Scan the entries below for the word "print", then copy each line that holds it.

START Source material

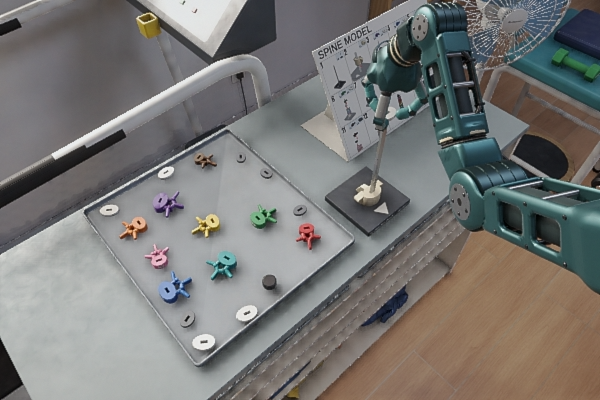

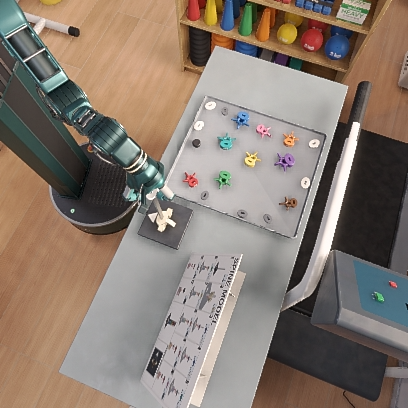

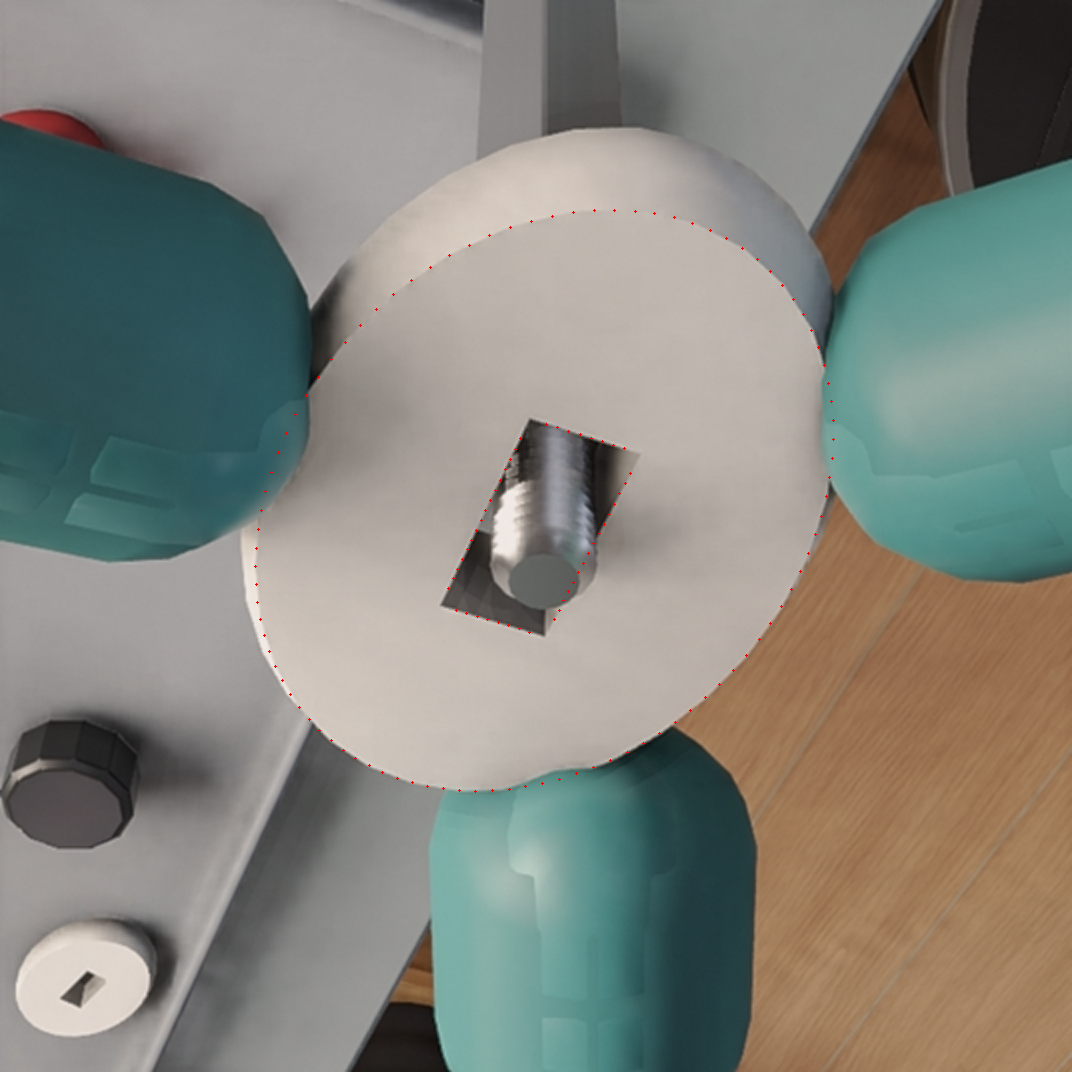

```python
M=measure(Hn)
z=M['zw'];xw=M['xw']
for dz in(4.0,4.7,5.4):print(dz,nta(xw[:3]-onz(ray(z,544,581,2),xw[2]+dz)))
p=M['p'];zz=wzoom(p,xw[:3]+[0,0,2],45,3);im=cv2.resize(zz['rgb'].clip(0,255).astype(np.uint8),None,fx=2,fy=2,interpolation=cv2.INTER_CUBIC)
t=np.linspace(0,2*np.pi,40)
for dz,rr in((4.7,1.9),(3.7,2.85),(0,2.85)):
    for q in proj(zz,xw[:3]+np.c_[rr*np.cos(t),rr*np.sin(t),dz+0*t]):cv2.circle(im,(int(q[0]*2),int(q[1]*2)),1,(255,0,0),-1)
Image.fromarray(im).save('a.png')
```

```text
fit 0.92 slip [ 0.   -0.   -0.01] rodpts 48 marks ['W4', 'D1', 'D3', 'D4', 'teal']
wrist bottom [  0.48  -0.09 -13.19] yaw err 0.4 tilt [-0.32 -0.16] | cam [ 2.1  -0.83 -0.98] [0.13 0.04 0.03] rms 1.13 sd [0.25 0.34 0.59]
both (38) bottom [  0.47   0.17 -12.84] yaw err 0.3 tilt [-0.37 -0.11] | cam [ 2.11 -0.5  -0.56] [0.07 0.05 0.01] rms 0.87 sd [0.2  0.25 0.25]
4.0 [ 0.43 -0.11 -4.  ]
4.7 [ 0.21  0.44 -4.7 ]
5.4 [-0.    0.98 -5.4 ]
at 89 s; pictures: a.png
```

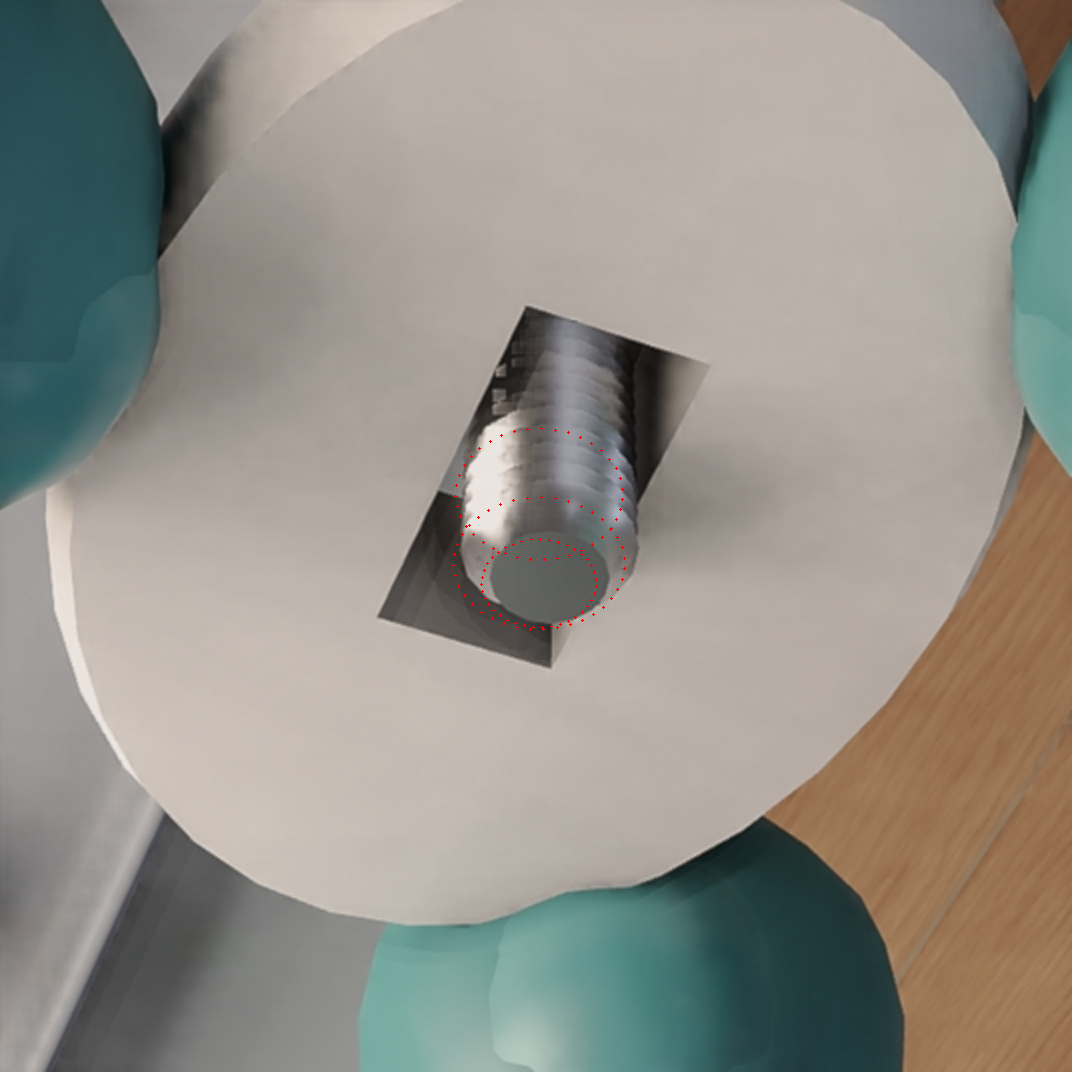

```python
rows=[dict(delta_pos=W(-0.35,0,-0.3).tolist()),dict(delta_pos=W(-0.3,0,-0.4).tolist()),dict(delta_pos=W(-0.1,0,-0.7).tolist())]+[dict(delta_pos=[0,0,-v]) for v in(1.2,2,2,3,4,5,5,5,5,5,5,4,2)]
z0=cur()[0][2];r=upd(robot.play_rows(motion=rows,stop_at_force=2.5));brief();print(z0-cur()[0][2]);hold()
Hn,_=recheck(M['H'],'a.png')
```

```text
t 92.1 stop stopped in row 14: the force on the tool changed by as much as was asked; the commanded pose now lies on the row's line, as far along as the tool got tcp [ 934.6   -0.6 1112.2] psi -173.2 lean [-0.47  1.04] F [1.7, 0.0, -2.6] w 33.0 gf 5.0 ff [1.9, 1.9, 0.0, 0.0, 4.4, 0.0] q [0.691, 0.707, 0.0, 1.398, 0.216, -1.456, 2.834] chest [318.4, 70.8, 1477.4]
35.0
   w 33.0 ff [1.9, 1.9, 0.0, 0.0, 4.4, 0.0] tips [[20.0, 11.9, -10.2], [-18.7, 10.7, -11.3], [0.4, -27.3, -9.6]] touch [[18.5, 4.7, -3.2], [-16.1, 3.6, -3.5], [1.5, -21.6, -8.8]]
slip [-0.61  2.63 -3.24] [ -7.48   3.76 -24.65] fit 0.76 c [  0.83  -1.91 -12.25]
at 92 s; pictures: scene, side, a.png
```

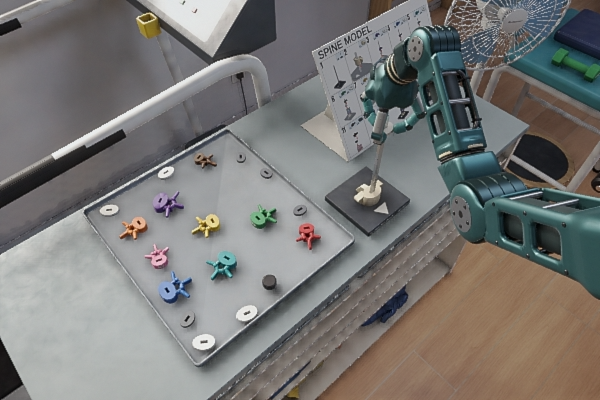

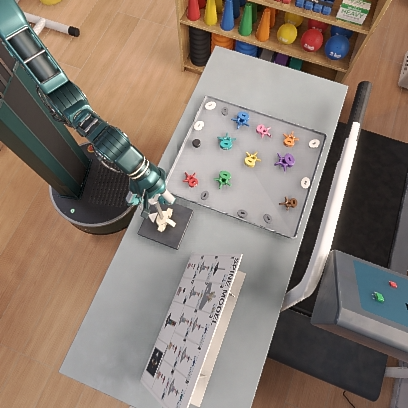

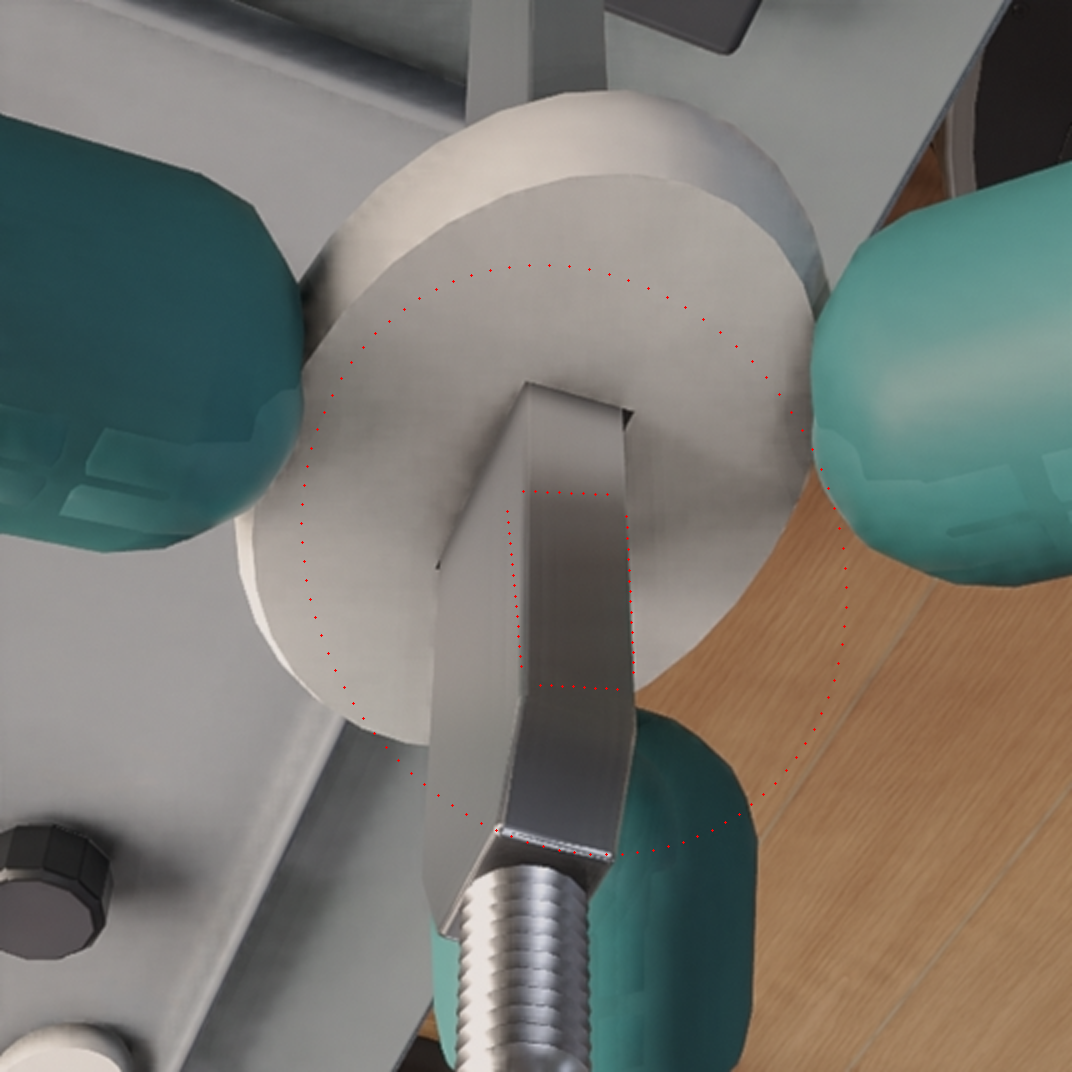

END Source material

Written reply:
for dz in(4.0,4.7,5.4):print(dz,nta(xw[:3]-onz(ray(z,544,581,2),xw[2]+dz)))
z0=cur()[0][2];r=upd(robot.play_rows(motion=rows,stop_at_force=2.5));brief();print(z0-cur()[0][2]);hold()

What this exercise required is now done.